Reprinted from the Daily Oakland Press, October 16, 2005
By: Art Vuolo
Talk about a quarterback sneak. Late Thursday, personality WJR-AM (760) dumped the Wolverines and picked up the Spartans as the station inked a five-year deal to broadcast Michigan State football and basketball games beginning next fall. University of Michigan officials didn’t see the play coming — they’d been negotiating to keep U-M on The Great Voice of the Great Lakes “and we thought we had a deal,” said a disappointed Michigan athletic director Bill Martin, who first heard about the change on WJR radio.

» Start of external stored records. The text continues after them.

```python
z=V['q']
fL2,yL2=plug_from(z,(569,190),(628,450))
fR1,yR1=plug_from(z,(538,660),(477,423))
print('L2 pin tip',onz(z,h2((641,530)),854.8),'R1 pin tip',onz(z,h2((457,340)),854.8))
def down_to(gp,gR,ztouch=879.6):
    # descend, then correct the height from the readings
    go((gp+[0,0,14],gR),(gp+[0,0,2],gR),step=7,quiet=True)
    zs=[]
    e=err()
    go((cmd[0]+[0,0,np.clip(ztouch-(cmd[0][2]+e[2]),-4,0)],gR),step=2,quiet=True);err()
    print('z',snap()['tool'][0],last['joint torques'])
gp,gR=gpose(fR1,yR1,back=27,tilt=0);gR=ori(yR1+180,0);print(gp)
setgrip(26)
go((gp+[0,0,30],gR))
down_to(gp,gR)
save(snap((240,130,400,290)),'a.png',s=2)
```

’JR apparently saw Green — or more green, as it were — coming from East Lansing. Though no money figure’s been revealed, the deal was sweeter to go with MSU rather than continue to broadcast UM games on ’JR, which the station has done since 1976. Locally, MSU games have been heard on sports WXYT-AM (1270). You can bet that Rich Homberg, general manager for news WWJ-AM (950) and hot talk WKRK-FM (97.1) is running like an Olympic track star to Ann Arbor with an offer they can’t refuse. Stay tuned for the second half.
In another surprise move, Chris Felcyn from public radio WDET-FM (101.9), has jumped from his long-running Sunday morning “Listening Room” show over to host middays at classical/jazz WRCJFM (90.9) when they go local and live next month. Classical station veteran Jack Goggin also has signed up to do fill-in at ’RCJ when needed. Why don’t they just reclaim the old WQRS-FM call-letters? They’re available.
After extensive separate conversations with Gregg Henson and Michelle McKormick, I’ve gained a great deal of perspective regarding the radio debacle which led to Henson’s demise on WKRK-FM. I also spoke, at length, with Tic Tak, the night jock on top 40 WKQI-FM (95.5) who could not have been kinder and more understanding about the entire situation. Henson admits what he said was bad judgment on his part, but it’s amazing how intolerant station management has become. Recent FCC changes and fines have greatly changed the radio industry. One look at his Web site (www.gregghenson.com) and it’s evident he has a huge following. Perhaps he’ll resurface soon.
Speaking of Tic Tak, the popular Channel 955 night jammer has a Friday night feature that you need to hear to believe. Frankly I’ve heard it and am still not sure how to describe a strange character by the name of “Mr. Positive.” He offers encouragement, via poetry, to the mostly teen and young adult audience. Make a note to check it out between 8 and 8:30 p.m. next Friday night and see if you can figure it out. I’m still workin’ on it.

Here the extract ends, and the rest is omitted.